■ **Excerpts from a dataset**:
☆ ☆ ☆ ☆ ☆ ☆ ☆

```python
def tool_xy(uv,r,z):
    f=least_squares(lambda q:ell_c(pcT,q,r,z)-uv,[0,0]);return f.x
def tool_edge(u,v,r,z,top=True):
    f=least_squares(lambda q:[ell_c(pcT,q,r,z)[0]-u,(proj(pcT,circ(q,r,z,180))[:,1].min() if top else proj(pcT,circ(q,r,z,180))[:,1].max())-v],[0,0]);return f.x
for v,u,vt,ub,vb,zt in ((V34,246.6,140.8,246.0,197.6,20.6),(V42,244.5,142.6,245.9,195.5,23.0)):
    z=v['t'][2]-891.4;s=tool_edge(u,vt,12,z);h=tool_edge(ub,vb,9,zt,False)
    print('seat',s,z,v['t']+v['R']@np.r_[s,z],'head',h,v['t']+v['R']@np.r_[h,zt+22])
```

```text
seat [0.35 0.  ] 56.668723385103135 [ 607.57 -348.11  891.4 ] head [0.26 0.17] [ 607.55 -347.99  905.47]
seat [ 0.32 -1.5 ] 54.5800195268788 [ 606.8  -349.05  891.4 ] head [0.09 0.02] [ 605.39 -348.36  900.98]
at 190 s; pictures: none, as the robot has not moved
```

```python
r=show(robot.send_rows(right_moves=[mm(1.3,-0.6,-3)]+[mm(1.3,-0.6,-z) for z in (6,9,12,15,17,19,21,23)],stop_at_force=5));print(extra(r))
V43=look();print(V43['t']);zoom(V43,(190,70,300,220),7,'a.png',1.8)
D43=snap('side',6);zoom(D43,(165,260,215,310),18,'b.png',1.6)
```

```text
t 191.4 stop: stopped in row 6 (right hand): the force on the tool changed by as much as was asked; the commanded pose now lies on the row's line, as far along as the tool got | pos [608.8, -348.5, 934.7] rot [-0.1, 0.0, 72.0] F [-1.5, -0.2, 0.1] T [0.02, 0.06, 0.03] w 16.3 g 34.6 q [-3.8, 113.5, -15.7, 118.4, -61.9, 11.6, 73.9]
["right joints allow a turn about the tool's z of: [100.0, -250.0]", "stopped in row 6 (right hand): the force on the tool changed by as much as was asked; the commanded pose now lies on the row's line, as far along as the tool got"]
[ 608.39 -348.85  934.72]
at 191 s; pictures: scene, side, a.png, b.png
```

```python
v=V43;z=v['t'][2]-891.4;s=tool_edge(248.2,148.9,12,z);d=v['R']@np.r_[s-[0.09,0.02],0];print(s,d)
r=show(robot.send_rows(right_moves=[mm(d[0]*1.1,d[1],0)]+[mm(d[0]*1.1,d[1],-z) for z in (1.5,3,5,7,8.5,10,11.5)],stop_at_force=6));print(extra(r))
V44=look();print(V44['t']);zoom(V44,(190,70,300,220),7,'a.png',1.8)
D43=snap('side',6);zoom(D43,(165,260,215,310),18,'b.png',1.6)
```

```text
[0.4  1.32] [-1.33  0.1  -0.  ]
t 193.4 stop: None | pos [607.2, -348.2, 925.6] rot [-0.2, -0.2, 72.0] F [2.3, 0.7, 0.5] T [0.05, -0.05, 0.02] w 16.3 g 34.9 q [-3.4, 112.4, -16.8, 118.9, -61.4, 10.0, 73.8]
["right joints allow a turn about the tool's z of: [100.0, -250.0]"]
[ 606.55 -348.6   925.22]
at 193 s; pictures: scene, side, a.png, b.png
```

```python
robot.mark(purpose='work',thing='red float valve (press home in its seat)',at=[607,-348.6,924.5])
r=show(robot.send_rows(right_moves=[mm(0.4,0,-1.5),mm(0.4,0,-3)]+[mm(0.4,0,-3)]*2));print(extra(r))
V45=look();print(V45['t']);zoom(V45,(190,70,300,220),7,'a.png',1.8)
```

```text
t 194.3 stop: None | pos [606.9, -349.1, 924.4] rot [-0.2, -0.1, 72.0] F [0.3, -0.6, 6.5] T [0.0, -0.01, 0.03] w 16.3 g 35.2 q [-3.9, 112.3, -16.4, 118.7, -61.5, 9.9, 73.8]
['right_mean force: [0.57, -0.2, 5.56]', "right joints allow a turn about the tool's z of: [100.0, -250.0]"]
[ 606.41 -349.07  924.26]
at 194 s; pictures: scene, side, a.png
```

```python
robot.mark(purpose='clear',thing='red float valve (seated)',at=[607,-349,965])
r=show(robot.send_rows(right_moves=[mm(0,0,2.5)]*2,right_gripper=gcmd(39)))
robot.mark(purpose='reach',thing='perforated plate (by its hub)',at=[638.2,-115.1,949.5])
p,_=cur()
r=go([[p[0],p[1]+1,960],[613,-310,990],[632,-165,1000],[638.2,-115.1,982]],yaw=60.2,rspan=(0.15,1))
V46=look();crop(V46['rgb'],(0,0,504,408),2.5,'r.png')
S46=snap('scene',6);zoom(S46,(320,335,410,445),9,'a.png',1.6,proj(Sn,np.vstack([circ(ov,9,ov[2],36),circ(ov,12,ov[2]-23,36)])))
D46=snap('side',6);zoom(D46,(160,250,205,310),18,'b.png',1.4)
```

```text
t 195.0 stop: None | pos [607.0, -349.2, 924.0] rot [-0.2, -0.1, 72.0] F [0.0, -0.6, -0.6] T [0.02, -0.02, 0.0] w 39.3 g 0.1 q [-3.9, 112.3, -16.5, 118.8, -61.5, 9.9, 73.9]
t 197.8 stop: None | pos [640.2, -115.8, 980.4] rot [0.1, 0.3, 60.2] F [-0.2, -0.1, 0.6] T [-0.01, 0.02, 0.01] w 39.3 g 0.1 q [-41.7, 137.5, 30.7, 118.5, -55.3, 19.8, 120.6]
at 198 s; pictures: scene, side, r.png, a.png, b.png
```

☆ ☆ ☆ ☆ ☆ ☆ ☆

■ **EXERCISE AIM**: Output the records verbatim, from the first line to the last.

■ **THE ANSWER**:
```python
def tool_xy(uv,r,z):
    f=least_squares(lambda q:ell_c(pcT,q,r,z)-uv,[0,0]);return f.x
def tool_edge(u,v,r,z,top=True):
    f=least_squares(lambda q:[ell_c(pcT,q,r,z)[0]-u,(proj(pcT,circ(q,r,z,180))[:,1].min() if top else proj(pcT,circ(q,r,z,180))[:,1].max())-v],[0,0]);return f.x
for v,u,vt,ub,vb,zt in ((V34,246.6,140.8,246.0,197.6,20.6),(V42,244.5,142.6,245.9,195.5,23.0)):
    z=v['t'][2]-891.4;s=tool_edge(u,vt,12,z);h=tool_edge(ub,vb,9,zt,False)
    print('seat',s,z,v['t']+v['R']@np.r_[s,z],'head',h,v['t']+v['R']@np.r_[h,zt+22])
```

```text
seat [0.35 0.  ] 56.668723385103135 [ 607.57 -348.11  891.4 ] head [0.26 0.17] [ 607.55 -347.99  905.47]
seat [ 0.32 -1.5 ] 54.5800195268788 [ 606.8  -349.05  891.4 ] head [0.09 0.02] [ 605.39 -348.36  900.98]
at 190 s; pictures: none, as the robot has not moved
```

```python
r=show(robot.send_rows(right_moves=[mm(1.3,-0.6,-3)]+[mm(1.3,-0.6,-z) for z in (6,9,12,15,17,19,21,23)],stop_at_force=5));print(extra(r))
V43=look();print(V43['t']);zoom(V43,(190,70,300,220),7,'a.png',1.8)
D43=snap('side',6);zoom(D43,(165,260,215,310),18,'b.png',1.6)
```

```text
t 191.4 stop: stopped in row 6 (right hand): the force on the tool changed by as much as was asked; the commanded pose now lies on the row's line, as far along as the tool got | pos [608.8, -348.5, 934.7] rot [-0.1, 0.0, 72.0] F [-1.5, -0.2, 0.1] T [0.02, 0.06, 0.03] w 16.3 g 34.6 q [-3.8, 113.5, -15.7, 118.4, -61.9, 11.6, 73.9]
["right joints allow a turn about the tool's z of: [100.0, -250.0]", "stopped in row 6 (right hand): the force on the tool changed by as much as was asked; the commanded pose now lies on the row's line, as far along as the tool got"]
[ 608.39 -348.85  934.72]
at 191 s; pictures: scene, side, a.png, b.png
```

```python
v=V43;z=v['t'][2]-891.4;s=tool_edge(248.2,148.9,12,z);d=v['R']@np.r_[s-[0.09,0.02],0];print(s,d)
r=show(robot.send_rows(right_moves=[mm(d[0]*1.1,d[1],0)]+[mm(d[0]*1.1,d[1],-z) for z in (1.5,3,5,7,8.5,10,11.5)],stop_at_force=6));print(extra(r))
V44=look();print(V44['t']);zoom(V44,(190,70,300,220),7,'a.png',1.8)
D43=snap('side',6);zoom(D43,(165,260,215,310),18,'b.png',1.6)
```

```text
[0.4  1.32] [-1.33  0.1  -0.  ]
t 193.4 stop: None | pos [607.2, -348.2, 925.6] rot [-0.2, -0.2, 72.0] F [2.3, 0.7, 0.5] T [0.05, -0.05, 0.02] w 16.3 g 34.9 q [-3.4, 112.4, -16.8, 118.9, -61.4, 10.0, 73.8]
["right joints allow a turn about the tool's z of: [100.0, -250.0]"]
[ 606.55 -348.6   925.22]
at 193 s; pictures: scene, side, a.png, b.png
```

```python
robot.mark(purpose='work',thing='red float valve (press home in its seat)',at=[607,-348.6,924.5])
r=show(robot.send_rows(right_moves=[mm(0.4,0,-1.5),mm(0.4,0,-3)]+[mm(0.4,0,-3)]*2));print(extra(r))
V45=look();print(V45['t']);zoom(V45,(190,70,300,220),7,'a.png',1.8)
```

```text
t 194.3 stop: None | pos [606.9, -349.1, 924.4] rot [-0.2, -0.1, 72.0] F [0.3, -0.6, 6.5] T [0.0, -0.01, 0.03] w 16.3 g 35.2 q [-3.9, 112.3, -16.4, 118.7, -61.5, 9.9, 73.8]
['right_mean force: [0.57, -0.2, 5.56]', "right joints allow a turn about the tool's z of: [100.0, -250.0]"]
[ 606.41 -349.07  924.26]
at 194 s; pictures: scene, side, a.png
```

```python
robot.mark(purpose='clear',thing='red float valve (seated)',at=[607,-349,965])
r=show(robot.send_rows(right_moves=[mm(0,0,2.5)]*2,right_gripper=gcmd(39)))
robot.mark(purpose='reach',thing='perforated plate (by its hub)',at=[638.2,-115.1,949.5])
p,_=cur()
r=go([[p[0],p[1]+1,960],[613,-310,990],[632,-165,1000],[638.2,-115.1,982]],yaw=60.2,rspan=(0.15,1))
V46=look();crop(V46['rgb'],(0,0,504,408),2.5,'r.png')
S46=snap('scene',6);zoom(S46,(320,335,410,445),9,'a.png',1.6,proj(Sn,np.vstack([circ(ov,9,ov[2],36),circ(ov,12,ov[2]-23,36)])))
D46=snap('side',6);zoom(D46,(160,250,205,310),18,'b.png',1.4)
```

```text
t 195.0 stop: None | pos [607.0, -349.2, 924.0] rot [-0.2, -0.1, 72.0] F [0.0, -0.6, -0.6] T [0.02, -0.02, 0.0] w 39.3 g 0.1 q [-3.9, 112.3, -16.5, 118.8, -61.5, 9.9, 73.9]
t 197.8 stop: None | pos [640.2, -115.8, 980.4] rot [0.1, 0.3, 60.2] F [-0.2, -0.1, 0.6] T [-0.01, 0.02, 0.01] w 39.3 g 0.1 q [-41.7, 137.5, 30.7, 118.5, -55.3, 19.8, 120.6]
at 198 s; pictures: scene, side, r.png, a.png, b.png
```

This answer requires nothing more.